The funding for growth schemes, which provide liquidity to banks for SME lending, are being phased out during 2016 and replaced by the Market-Based Lending Scheme where the central bank will assume some of the interest rate risks for loans to SMEs, reduce supervisory risk weights on loans to SMEs, and provide credit data for better risk assessments, the OECD noted.

"While support for SMEs may be helpful in raising economic dynamism, reduced risk weights may lead banks to take on too much risk," it added.

The OECD is not worried in this respect, though, saying that with both monetary policy and supervisory responsibilities, the central bank is in a position to monitor these trade-offs closely.

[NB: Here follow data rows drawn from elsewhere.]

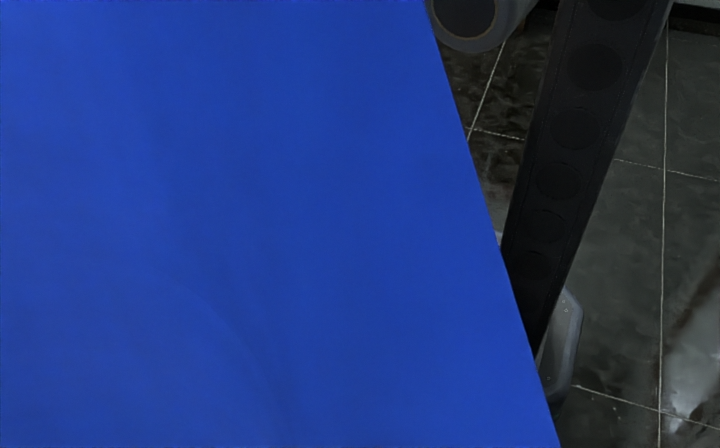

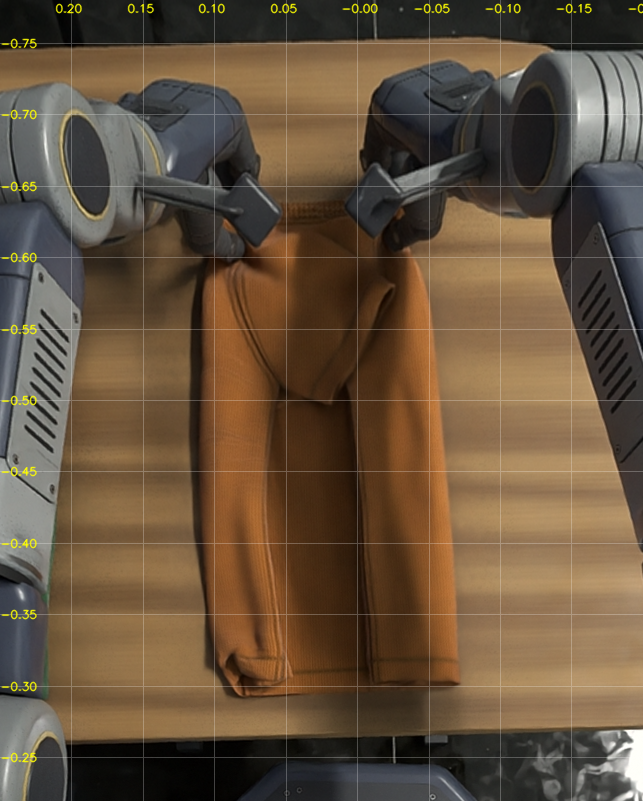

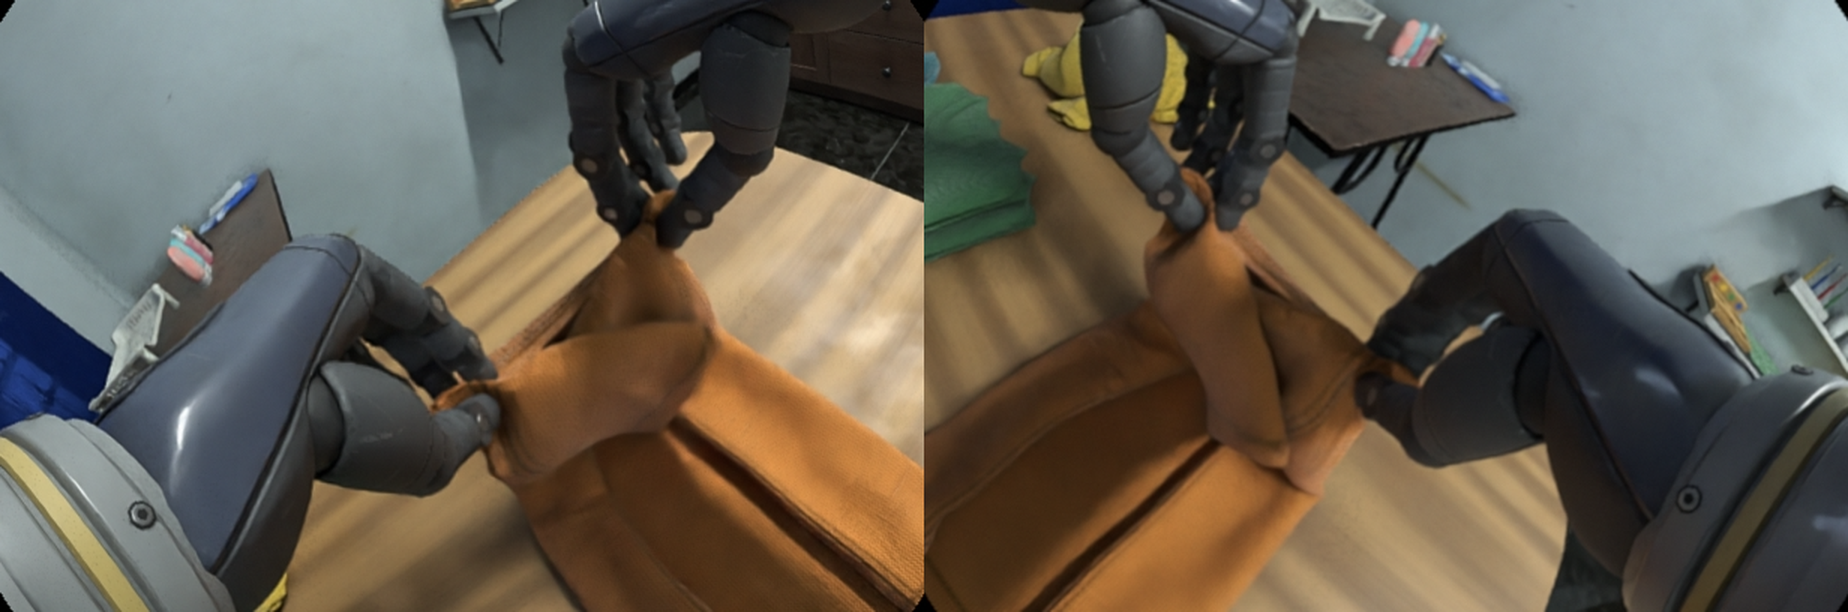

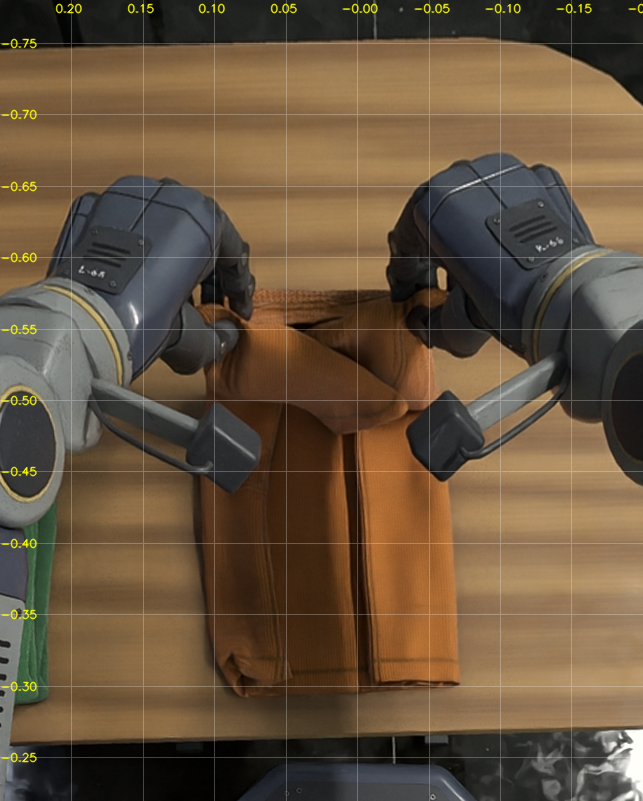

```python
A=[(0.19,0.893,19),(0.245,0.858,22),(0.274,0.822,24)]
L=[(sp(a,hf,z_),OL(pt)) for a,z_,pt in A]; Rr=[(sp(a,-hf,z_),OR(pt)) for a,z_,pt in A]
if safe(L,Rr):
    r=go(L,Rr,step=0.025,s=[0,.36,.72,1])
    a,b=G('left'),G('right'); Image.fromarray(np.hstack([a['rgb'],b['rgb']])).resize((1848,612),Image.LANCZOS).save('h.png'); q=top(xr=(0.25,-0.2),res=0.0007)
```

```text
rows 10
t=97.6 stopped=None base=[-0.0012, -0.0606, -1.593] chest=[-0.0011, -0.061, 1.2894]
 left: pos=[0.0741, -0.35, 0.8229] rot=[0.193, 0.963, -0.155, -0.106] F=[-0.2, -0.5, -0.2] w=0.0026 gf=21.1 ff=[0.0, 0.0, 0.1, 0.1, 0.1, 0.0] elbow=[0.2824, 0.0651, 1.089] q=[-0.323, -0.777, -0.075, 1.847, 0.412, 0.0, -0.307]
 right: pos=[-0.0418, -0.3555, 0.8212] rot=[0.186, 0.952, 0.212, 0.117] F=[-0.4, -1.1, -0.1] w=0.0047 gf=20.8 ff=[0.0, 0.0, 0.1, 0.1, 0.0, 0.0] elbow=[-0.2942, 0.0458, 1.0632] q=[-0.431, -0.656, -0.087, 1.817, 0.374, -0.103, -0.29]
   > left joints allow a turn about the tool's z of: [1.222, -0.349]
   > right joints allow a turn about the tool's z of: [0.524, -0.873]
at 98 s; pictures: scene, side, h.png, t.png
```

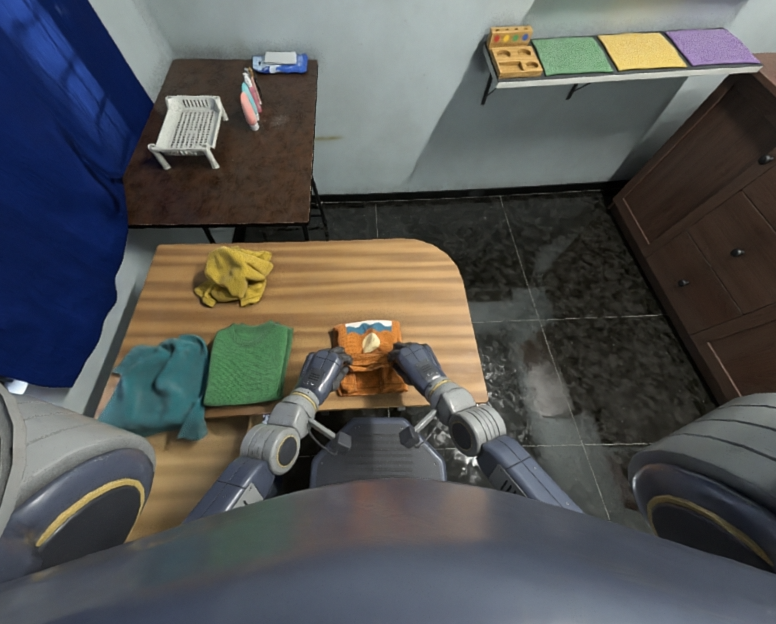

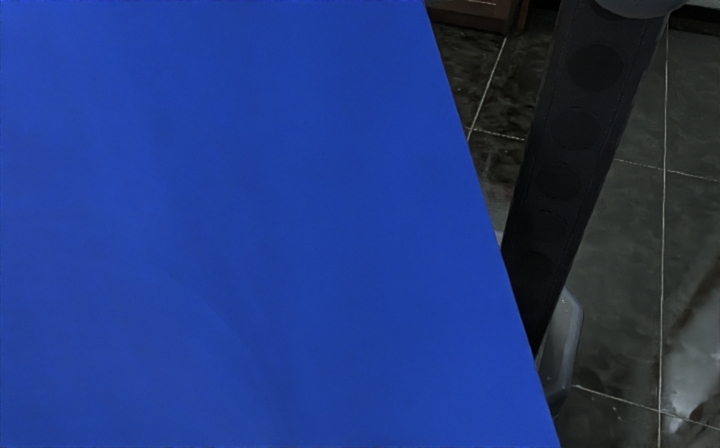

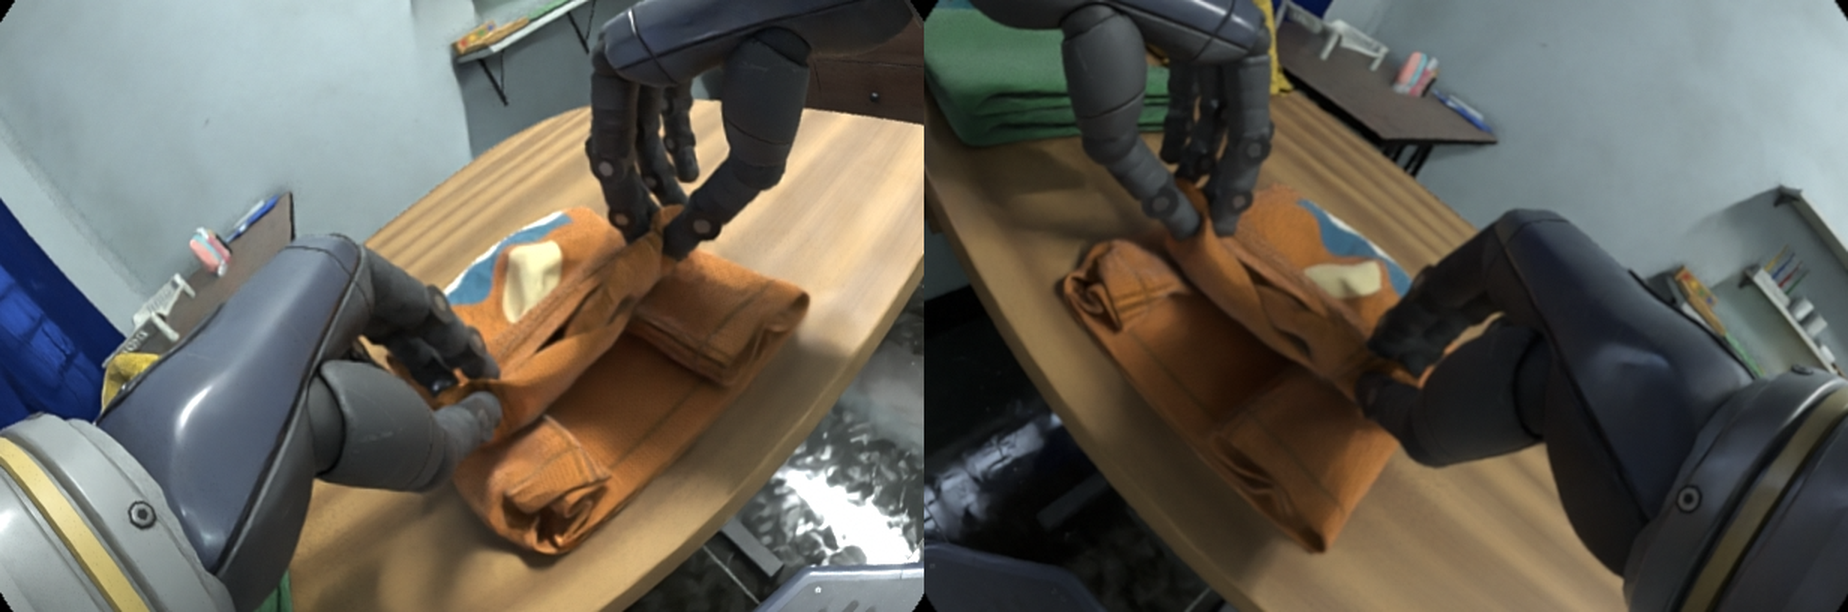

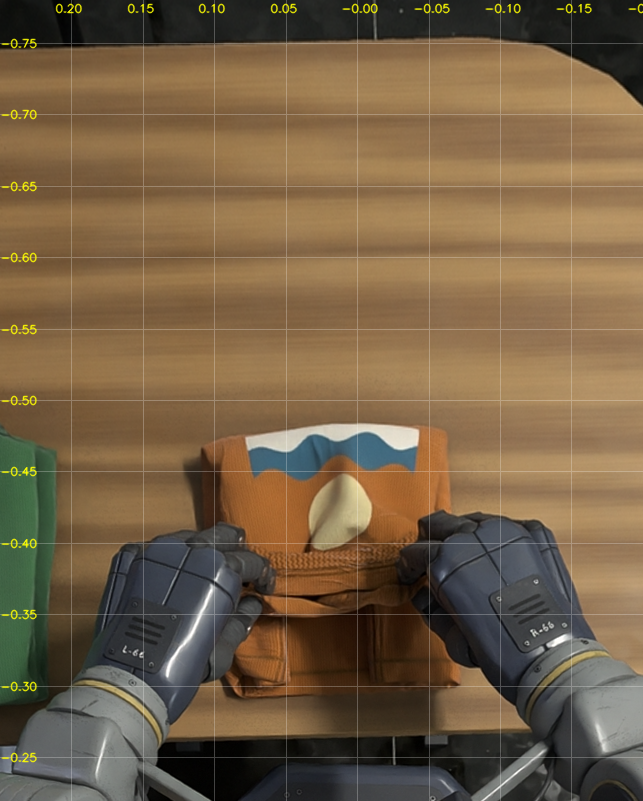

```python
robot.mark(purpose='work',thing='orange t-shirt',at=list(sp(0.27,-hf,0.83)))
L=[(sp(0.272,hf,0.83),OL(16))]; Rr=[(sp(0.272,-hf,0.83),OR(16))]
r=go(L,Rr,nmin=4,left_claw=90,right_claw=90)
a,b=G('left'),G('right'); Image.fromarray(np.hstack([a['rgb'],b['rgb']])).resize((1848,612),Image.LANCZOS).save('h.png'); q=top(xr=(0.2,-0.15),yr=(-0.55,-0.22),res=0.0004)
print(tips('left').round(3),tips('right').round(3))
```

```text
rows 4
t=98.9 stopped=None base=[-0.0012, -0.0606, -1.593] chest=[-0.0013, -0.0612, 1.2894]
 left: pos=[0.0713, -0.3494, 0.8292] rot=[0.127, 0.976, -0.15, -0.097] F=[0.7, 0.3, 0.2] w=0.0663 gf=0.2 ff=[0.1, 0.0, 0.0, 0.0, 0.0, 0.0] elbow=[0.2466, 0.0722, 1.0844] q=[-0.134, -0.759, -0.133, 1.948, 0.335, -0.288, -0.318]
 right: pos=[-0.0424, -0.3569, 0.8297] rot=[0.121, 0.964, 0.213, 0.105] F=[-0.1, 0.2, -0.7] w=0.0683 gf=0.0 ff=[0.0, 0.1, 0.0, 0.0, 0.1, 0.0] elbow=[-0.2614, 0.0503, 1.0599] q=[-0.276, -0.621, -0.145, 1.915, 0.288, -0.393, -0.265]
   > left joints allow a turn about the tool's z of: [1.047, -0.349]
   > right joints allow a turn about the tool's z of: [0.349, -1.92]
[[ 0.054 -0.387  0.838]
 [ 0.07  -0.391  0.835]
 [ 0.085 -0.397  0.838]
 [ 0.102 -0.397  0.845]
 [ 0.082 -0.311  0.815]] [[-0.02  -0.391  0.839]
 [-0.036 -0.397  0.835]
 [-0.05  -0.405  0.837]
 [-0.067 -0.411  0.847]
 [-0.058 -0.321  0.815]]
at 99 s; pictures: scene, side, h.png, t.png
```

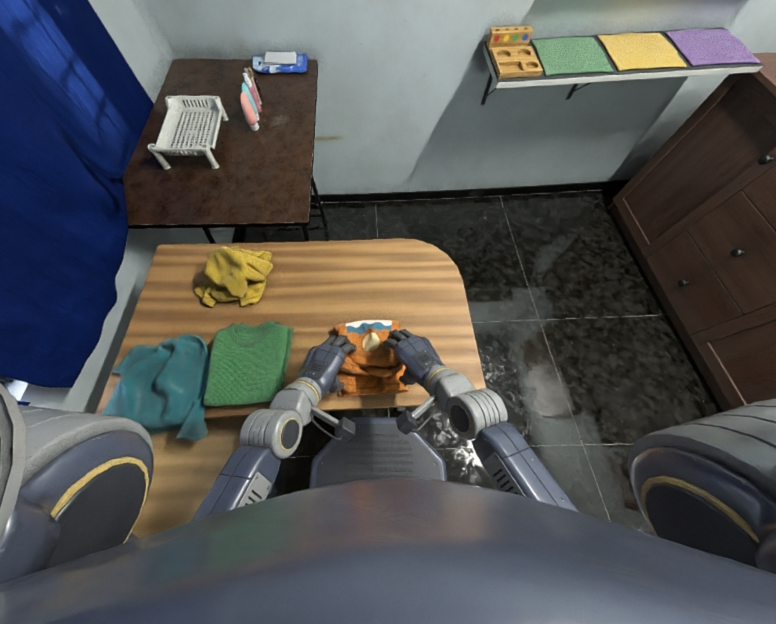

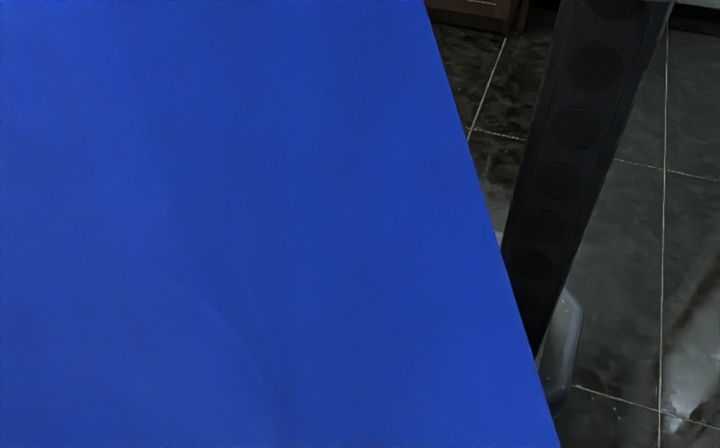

After a pause, growth is expected to accelerate in 2017

For 2016, economic growth is projected to slow temporarily as public investment contracts, reflecting lower disbursement of EU structural funds at the beginning of a new funding cycle, the OECD projected.

It expects economic activity to pick up during the course of the year and into 2017.

Private consumption is set to expand strongly as real incomes are boosted by

  • higher employment,
  • lower personal income taxes,
  • lower VAT rates on selected products, and
  • a new family housing programme.


Exporters are expected to continue to gain market shares, which will raise the current account surplus further, the OECD added.

Sustained private employment growth and public work schemes will continue to drive down unemployment.

"Inflation is projected to edge up, despite the reduction in VAT rates, as the temporary effects of lower energy prices run their course and economic slack diminishes."

If the employment content of growth surprises on the upside, private consumption could accelerate further. Likewise, if the measures to advance infrastructure investment are more effective than envisaged, growth could be stronger in 2016.

The OECD also noted that external risks are mostly negative.

A weaker-than-projected recovery in world trade would hurt exports. Financial turmoil in Europe could force the central bank to tighten its policy rate earlier than assumed now. If temporary border controls recently put in place by several countries are maintained, this could hamper the free movement of goods and cross-border labour, hurting Hungarian workers and exporters.

It is interesting that the only estimate OECD has changed was for Hungary’s economic growth, whereas the other forecasts for private consumption, public consumption and investment were left on hold. Therefore it is unclear why it revised the GDP projection for this year downwardly. It is possible that the Q1 GDP reading came too soon for the OECD to fully update its model and so it reduced only its growth estimate.